(Agence Ecofin) – Le Sahel enregistre une recrudescence des attaques terroristes dans la zone des trois frontières (Burkina-Mali-Niger). Ployant sous le poids de plusieurs sanctions d’organisations internationales et régionales, le Niger appelle à la solidarité nationale pour faire face à cette crise sécuritaire.
Le Conseil National pour la Sauvegarde de la Patrie (CNSP), le régime militaire en place au Niger, a annoncé le 12 octobre dernier la création d’un fonds de solidarité afin de lutter contre le terrorisme et l’insécurité, a-t-on appris de l’Agence nigérienne de presse (ANP).
Ce fonds sera financé par des prélèvements sur les hydrocarbures, les redevances des opérateurs de télécommunications et les transports entre autres. Des contributions volontaires financières ou en nature sont également attendues des entreprises, des ONG et des programmes de développement ainsi que de la Diaspora.
Les ressources mobilisées vont contribuer au financement des actions de renforcement des capacités opérationnelles des Forces de Défense et de Sécurité (FDS) et serviront à la prise en charge des citoyens victimes des déplacements forcés liés à l’insécurité, rapporte l’ANP.
Cette décision du CNSP intervient alors que ce pays du Sahel est en proie à une recrudescence des attaques terroristes dans la zone dite des trois frontières (Burkina-Mali-Niger).
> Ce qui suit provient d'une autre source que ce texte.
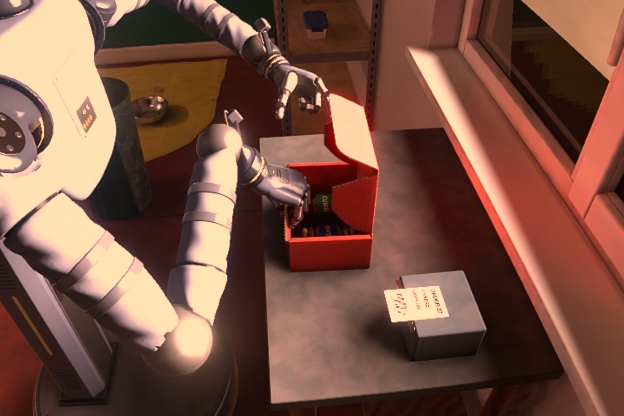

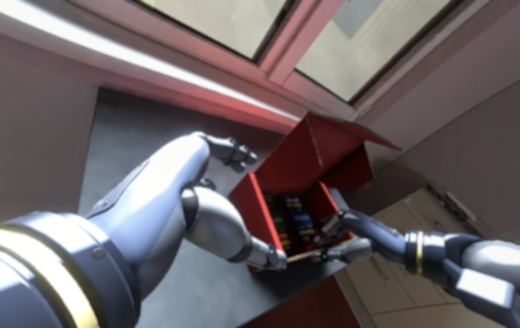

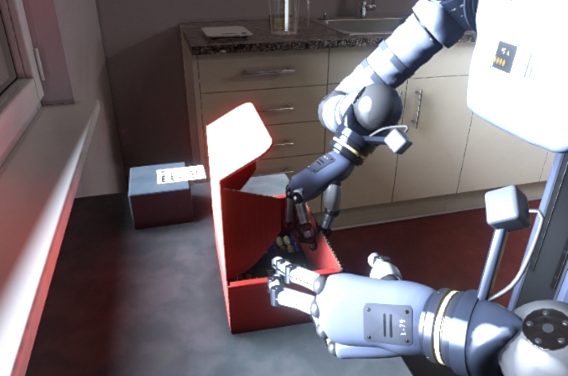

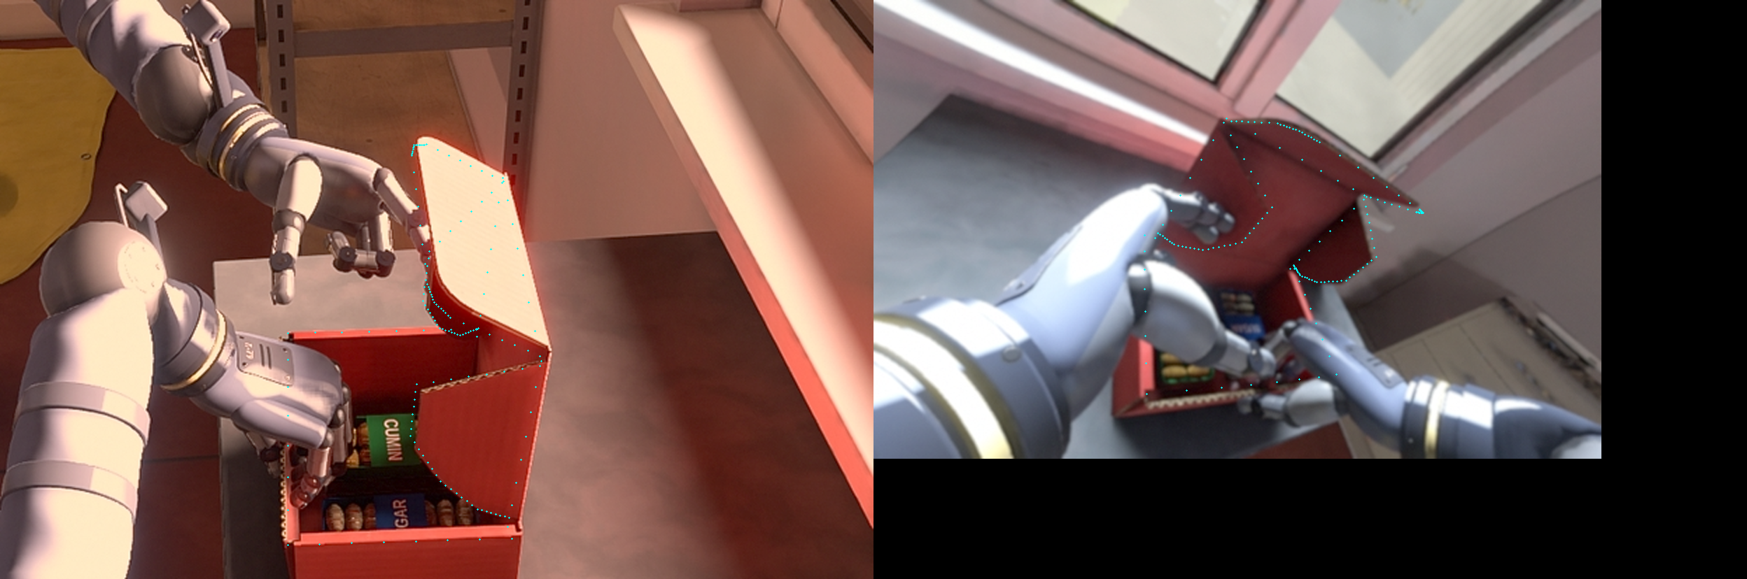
Le 2 octobre dernier, un bilan officiel a fait état du décès de 29 soldats, majoritairement issus des forces spéciales (60 morts selon d’autres sources civiles et sécuritaires) au cours d’une attaque à Tillia, une préfecture située à l’ouest de la ville de Tahoua au Niger, selon les données du gouvernement.
En plus de la crise sécuritaire, le pays doit également faire face à une situation économique précaire, en raison des lourdes sanctions imposées par les organisations internationales et sous-régionales, à la suite du coup d’État du 26 juillet dernier. Le régime militaire en place a été contraint de réviser sa Loi de finances pour l’année budgétaire 2023, en réduisant les dépenses de 40 %. Parallèlement, plusieurs aides internationales ont également été interrompues, en raison du putsch. La dernière en date est celle des États-Unis, annoncée le 10 octobre dernier.